Planned Parenthood staff in Oklahoma also were pleasantly surprised when a whopping 33 measures of interest to them got whittled down to only three in the last legislative session. And, three court decisions — two declaring new abortion laws unconstitutional and a third declaring a personhood initiative petition unconstitutional — also give them cause for hope. Oklahoma lobbyists hope to make headway next session on more productive measures such as the adoption of comprehensive sexuality education in public schools and access to emergency contraception in emergency rooms.
But for every positive, hopeful sign, there are many more that give June cause for continued concern. When the new Congress took office after the midterm elections, Planned Parenthood funding was among its first targets.
“Cookie-cutter legislation” inspired in part by Congress’ attacks “started rolling through the states,” picking up steam in places like Oklahoma and Texas. Former presidential candidate Rick Perry took on the cause and kept fanning the flames. Rush Limbaugh brought the debate to a new low by referring to a woman advocating contraception access by a vulgar term.
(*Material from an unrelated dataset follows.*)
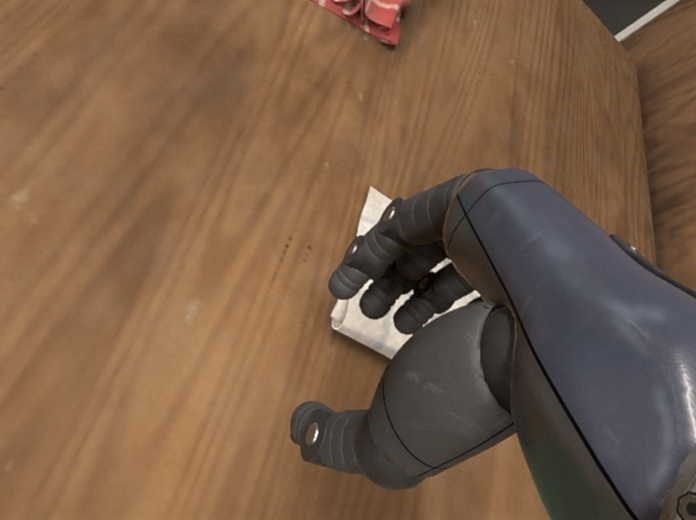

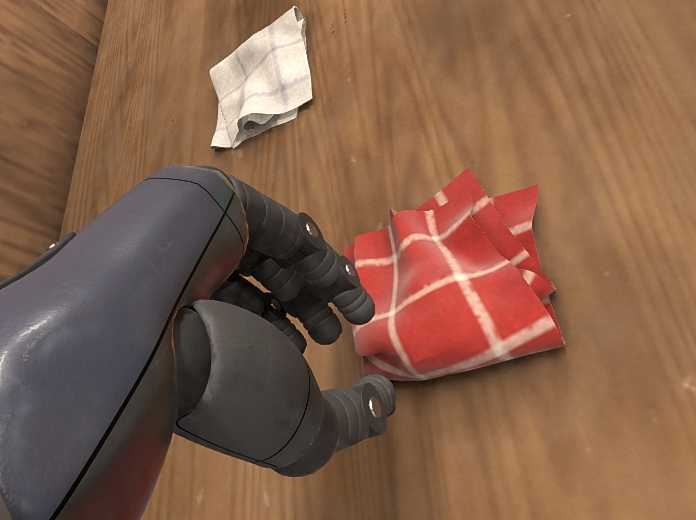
Presumptive GOP presidential nominee Mitt Romney famously declared, “Planned Parenthood, we’re going to get rid of that,” later explaining he was referring to the agency’s federal family planning funding.
And while Oklahoma’s judges have shown remarkable courage and professionalism in deciding reproductive-health issues, the fact remains that controversial decisions are not without repercussions. June points to the experience of three Iowa Supreme Court justices who were among the unanimous majority ruling in favor of gay marriage in that state in 2009. The three, including the chief justice, were up for retention in the fall of 2010.
“We were carpet-bombed by advertisements,” recalled June, referring to outside forces that targeted the judges. The advertisements were so effective “there was a two-hour line to vote” in that election. In the end, the three judges were voted out of office. It was the first time since 1962, when the retention system was adopted, that a high court judge had not been retained.
If the antipathy towards family planning and reproductive rights grows, “what does that get us?”
“It (family planning) makes such good economic sense. For every dollar spent on family planning, $4 is saved the very year you spend it,” said June. “It’s a very smart thing to do economically. It’s a smart thing to do to alleviate human suffering. So why is it a political football?”